Der Kläger hat ge­gen die Beklagten als Gesamtschuldner ei­nen Schadensersatzanspruch ge­mäß §§ 7 Abs. 1, 18 Abs. 1, 17 Abs. 1 u. 2 StVG, §§ 823 Abs. 1, 421, 249 ff BGB i. V. m. § 115 Abs. 1 VVG.

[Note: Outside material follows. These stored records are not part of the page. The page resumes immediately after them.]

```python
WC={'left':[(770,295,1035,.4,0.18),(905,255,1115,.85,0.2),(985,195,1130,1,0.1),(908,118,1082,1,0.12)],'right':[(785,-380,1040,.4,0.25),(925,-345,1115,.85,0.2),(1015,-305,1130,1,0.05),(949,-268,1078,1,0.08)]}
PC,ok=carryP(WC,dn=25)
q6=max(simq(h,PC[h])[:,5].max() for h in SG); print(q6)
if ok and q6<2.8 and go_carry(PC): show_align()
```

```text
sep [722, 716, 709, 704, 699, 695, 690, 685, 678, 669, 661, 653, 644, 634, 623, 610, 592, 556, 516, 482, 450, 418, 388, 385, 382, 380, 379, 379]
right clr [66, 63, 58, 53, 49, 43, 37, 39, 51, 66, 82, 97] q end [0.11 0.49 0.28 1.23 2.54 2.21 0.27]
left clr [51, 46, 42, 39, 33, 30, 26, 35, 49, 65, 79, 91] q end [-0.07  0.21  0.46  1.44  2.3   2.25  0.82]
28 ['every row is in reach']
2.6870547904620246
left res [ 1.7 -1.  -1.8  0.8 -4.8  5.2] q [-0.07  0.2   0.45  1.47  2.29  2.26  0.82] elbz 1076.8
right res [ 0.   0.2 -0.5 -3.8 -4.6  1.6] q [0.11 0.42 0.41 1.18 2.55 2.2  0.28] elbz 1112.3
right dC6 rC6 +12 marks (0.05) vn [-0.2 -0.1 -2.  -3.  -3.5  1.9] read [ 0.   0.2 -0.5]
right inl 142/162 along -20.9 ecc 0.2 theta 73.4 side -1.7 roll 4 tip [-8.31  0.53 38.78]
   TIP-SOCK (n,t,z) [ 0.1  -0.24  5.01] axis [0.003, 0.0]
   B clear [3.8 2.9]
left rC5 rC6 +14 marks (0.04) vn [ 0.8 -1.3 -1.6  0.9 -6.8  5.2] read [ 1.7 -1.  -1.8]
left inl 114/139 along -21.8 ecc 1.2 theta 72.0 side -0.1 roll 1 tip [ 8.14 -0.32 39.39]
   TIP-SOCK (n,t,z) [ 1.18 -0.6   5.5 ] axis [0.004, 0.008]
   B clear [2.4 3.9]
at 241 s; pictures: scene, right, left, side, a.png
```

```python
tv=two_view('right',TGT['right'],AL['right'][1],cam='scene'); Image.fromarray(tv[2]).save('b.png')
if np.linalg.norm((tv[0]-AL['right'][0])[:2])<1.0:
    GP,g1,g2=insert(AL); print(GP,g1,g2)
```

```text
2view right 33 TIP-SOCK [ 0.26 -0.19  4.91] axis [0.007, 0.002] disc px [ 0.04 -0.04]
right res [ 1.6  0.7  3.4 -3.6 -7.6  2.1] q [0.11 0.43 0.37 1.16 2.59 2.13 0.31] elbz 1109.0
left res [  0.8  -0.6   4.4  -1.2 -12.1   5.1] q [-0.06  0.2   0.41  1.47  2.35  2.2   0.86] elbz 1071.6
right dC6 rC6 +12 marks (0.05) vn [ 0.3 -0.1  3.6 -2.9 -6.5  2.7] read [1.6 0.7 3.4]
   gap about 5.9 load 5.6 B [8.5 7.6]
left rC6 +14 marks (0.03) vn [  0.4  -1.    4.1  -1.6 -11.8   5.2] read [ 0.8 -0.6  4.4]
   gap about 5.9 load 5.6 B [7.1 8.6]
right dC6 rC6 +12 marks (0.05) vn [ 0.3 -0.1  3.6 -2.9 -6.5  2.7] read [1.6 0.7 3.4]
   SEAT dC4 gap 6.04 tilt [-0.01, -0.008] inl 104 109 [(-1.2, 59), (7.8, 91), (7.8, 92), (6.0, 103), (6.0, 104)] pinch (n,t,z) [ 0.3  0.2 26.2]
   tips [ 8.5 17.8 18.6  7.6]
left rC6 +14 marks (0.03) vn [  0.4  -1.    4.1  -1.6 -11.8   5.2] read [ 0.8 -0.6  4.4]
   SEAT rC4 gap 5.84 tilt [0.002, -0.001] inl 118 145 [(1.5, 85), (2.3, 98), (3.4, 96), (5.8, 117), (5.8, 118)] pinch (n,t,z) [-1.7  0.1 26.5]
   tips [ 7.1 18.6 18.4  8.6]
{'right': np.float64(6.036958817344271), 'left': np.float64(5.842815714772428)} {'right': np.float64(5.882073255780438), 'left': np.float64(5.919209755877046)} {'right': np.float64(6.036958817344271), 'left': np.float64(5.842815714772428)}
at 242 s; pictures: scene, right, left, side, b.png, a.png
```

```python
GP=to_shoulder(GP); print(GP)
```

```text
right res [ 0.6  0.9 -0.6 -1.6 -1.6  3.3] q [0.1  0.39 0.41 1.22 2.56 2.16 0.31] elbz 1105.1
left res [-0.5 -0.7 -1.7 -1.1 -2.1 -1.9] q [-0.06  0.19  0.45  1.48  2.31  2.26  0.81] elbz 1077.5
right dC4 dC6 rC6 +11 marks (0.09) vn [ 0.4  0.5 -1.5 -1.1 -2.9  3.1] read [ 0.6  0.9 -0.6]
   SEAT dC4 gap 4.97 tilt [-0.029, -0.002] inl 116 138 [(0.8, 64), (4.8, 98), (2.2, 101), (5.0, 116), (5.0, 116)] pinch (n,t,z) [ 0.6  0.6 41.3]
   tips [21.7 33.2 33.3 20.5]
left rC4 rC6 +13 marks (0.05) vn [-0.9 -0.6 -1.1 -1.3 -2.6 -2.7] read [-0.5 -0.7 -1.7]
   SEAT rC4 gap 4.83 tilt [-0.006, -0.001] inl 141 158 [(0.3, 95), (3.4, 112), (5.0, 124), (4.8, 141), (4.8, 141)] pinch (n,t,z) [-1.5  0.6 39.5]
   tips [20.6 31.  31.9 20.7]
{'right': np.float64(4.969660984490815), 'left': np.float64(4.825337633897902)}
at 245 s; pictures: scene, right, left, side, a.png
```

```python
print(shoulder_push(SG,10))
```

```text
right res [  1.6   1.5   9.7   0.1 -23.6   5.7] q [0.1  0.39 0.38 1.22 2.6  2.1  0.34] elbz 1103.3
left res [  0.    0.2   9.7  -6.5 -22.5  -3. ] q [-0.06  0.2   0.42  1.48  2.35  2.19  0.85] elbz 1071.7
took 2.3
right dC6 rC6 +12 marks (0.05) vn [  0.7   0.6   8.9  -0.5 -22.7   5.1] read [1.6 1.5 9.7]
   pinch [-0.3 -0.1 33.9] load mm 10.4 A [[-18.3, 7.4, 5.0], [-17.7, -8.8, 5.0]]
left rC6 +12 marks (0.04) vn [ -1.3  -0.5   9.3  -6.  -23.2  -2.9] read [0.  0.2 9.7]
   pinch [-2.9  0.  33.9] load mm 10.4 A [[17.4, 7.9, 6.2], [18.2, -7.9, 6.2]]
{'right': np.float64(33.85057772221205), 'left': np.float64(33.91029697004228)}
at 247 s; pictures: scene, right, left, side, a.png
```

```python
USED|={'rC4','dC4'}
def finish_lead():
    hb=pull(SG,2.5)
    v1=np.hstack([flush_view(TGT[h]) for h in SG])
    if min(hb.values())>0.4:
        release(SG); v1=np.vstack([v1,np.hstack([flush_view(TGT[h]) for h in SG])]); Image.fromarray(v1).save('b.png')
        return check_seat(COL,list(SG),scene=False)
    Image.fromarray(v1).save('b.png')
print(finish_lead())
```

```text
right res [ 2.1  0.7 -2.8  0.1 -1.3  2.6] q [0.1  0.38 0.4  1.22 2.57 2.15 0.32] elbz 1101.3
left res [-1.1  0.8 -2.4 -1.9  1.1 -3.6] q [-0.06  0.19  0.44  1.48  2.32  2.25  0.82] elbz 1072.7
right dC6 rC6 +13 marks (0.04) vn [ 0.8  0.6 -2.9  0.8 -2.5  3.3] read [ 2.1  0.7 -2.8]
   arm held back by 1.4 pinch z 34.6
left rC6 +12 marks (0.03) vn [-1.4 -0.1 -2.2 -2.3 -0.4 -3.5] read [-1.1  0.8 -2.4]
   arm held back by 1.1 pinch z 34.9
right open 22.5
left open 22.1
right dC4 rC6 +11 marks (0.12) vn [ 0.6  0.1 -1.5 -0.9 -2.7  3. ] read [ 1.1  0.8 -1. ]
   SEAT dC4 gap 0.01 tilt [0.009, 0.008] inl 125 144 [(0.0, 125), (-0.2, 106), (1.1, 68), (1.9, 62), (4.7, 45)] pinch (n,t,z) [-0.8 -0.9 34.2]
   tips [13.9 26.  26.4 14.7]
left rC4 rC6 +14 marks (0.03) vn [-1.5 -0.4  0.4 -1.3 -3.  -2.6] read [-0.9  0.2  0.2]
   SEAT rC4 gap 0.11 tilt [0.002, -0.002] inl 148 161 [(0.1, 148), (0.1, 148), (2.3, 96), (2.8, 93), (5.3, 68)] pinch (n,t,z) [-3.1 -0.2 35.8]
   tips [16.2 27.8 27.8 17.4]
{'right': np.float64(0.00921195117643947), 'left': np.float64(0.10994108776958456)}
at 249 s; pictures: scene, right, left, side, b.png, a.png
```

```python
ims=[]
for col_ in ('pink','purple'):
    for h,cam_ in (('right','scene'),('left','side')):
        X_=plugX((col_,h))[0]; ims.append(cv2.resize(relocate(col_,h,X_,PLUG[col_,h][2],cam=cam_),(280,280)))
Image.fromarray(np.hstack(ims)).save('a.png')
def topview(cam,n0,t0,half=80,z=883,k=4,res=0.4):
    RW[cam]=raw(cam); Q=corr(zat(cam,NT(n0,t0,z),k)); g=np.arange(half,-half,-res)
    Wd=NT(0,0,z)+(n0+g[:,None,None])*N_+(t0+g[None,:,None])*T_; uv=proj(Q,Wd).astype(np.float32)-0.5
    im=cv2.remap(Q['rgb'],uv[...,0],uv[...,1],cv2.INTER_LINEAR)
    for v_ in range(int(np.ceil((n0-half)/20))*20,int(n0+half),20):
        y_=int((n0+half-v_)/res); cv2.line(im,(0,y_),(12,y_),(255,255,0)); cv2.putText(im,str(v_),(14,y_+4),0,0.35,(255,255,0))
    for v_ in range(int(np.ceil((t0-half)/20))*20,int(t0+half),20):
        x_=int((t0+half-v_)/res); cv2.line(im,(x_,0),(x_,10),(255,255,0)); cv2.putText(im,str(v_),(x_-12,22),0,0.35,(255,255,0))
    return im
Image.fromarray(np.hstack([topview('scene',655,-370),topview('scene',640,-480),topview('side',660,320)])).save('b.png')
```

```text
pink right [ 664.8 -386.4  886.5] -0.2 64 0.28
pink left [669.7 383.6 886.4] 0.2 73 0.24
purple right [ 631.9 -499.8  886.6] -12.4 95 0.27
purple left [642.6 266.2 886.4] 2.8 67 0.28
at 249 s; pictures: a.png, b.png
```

Entgegen der Auffassung des Landgerichts haf­ten der Kläger und die Beklagten ge­mäß § 17 Abs. 1 und 2 StVG nicht im Verhältnis 2/3 zu 1/3, son­dern im Verhältnis von je­weils 50 %. (...)

Bei die­ser Sachlage steht le­dig­lich fest, dass bei­de Fahrzeuge an ei­ner Stelle, an der auf der Fahrspur des Klägers Fahrzeuge ge­parkt wa­ren, an­ein­an­der vor­bei­ge­fah­ren sind. Welche ge­nau­en Verursachungsbeiträge den bei­den Fahrzeugen des Klägers und des Beklagten zu 1) an­zu­las­ten ist, ist hin­ge­gen auf Grund des Umstands, dass we­der die ge­naue Kollisionsstelle noch die von bei­den Fahrzeugen zum Zeitpunkt der Kollision in­ne­ge­hab­te Geschwindigkeit nach­weis­bar sind, nicht ab­schlie­ßend zu be­ur­tei­len.

Es kann da­her - an­ders als der Kläger mit sei­ner Berufung meint - nicht als be­wie­sen er­ach­tet wer­den, dass er an den ge­park­ten Fahrzeugen zum Zeitpunkt der Kollision be­reits voll­stän­dig vor­bei­ge­fah­ren war und sich voll­stän­dig auf sei­ner ei­ge­nen Fahrspur be­fun­den hat, so dass kein Verstoß ge­gen § 6 Abs. 1 StVO nach­ge­wie­sen ist oder je­den­falls nicht kau­sal für den Unfall war.

Bei die­ser Sachlage kommt le­dig­lich ei­ne hälf­ti­ge Schadensteilung in Betracht, da die Betriebsgefahr bei­der Fahrzeuge gleich schwer wiegt und ein über­wie­gend zu be­rück­sich­ti­gen­der Fahrfehler kei­nem der bei­den Unfallbeteiligten an­zu­las­ten ist. Dagegen kann der Kläger nicht Ersatz sei­nes ge­sam­ten Schadens oder ei­nes Anteils von 2/3 ver­lan­gen, wie er es mit sei­ner Berufung gel­tend macht.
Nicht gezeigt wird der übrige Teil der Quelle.